Despite negligible economic growth from Reagan’s massive tax cuts for the wealthy, the federal debt tripled. As one Reagan and Bush administration official put it, “In the Reagan years, more federal debt was added than in the entire prior history of the United States.”
Then, in 2000, President Bill Clinton left office with historic budget surpluses. The United States was on track to eliminate the entire national debt – yes, all of it – within a decade.
But just a few months before the Sept. 11, 2001, jihadist attacks, newly-elected Republican President George W. Bush slashed taxes on the ultra-wealthy. Any hope of reducing, let alone eliminating, the debt was shattered for decades to come.
Bush then launched a tragically unnecessary multi-trillion-dollar war of choice, swelling the debt even further.
Now, in the face of conservative historical revisionism, let’s be clear: Clinton’s record budget surpluses are a product of Democrats’ 1993 tax increase on the wealthy, coupled with the booming economy that followed. Republicans who claim that the 1997 passage of (yet more) GOP tax cuts for the wealthy led to the historic Clinton-era surpluses need to check the math.
As noted, the American economy, buoyed by the internet revolution, climbed to soaring heights in the years after Clinton and the Democrats raised taxes on the wealthy. This is a critical lesson that Reagan, Bush and Trump-style “supply-siders” apparently have yet to learn.
Indeed, the theory of “trickle down” economics – the raison d’être of the post-1980 GOP – has been exhaustively discredited. Reagan, Bush and Trump’s tax cuts for the wealthy resulted in no significant economic growth or wage benefits for workers, despite significant declines in revenue. Far worse, the cuts turbocharged inequality.

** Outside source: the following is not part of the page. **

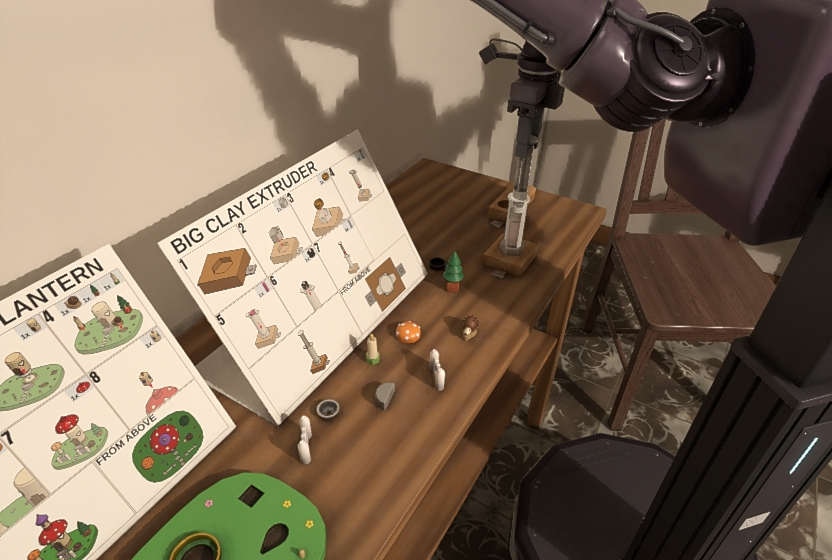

Ultimately, one does not need an accounting degree to see how massive decreases in revenue from Trump-style tax cuts for the ultra-wealthy, coupled with enormous increases in unnecessary defense spending, led to the explosion in debt that America grapples with today.
A remarkable graphic created by the U.S. Treasury Department drives this point home. Readers should digest how Trump, Reagan and Bush-style tax cuts for the wealthy led to a multi-trillion-dollar swing – from historic budget surpluses to massive debt – in just a few years.
Of note, Obama-era crisis spending (lauded by most economists) to shore up an economy hemorrhaging hundreds of thousands of jobs each month is a drop in the bucket compared to the trillions in revenue lost due to Trump, Bush and Reagan-style tax cuts for the ultra-wealthy.
But the broader implications of the debt are far more profound than the abstract metrics described above.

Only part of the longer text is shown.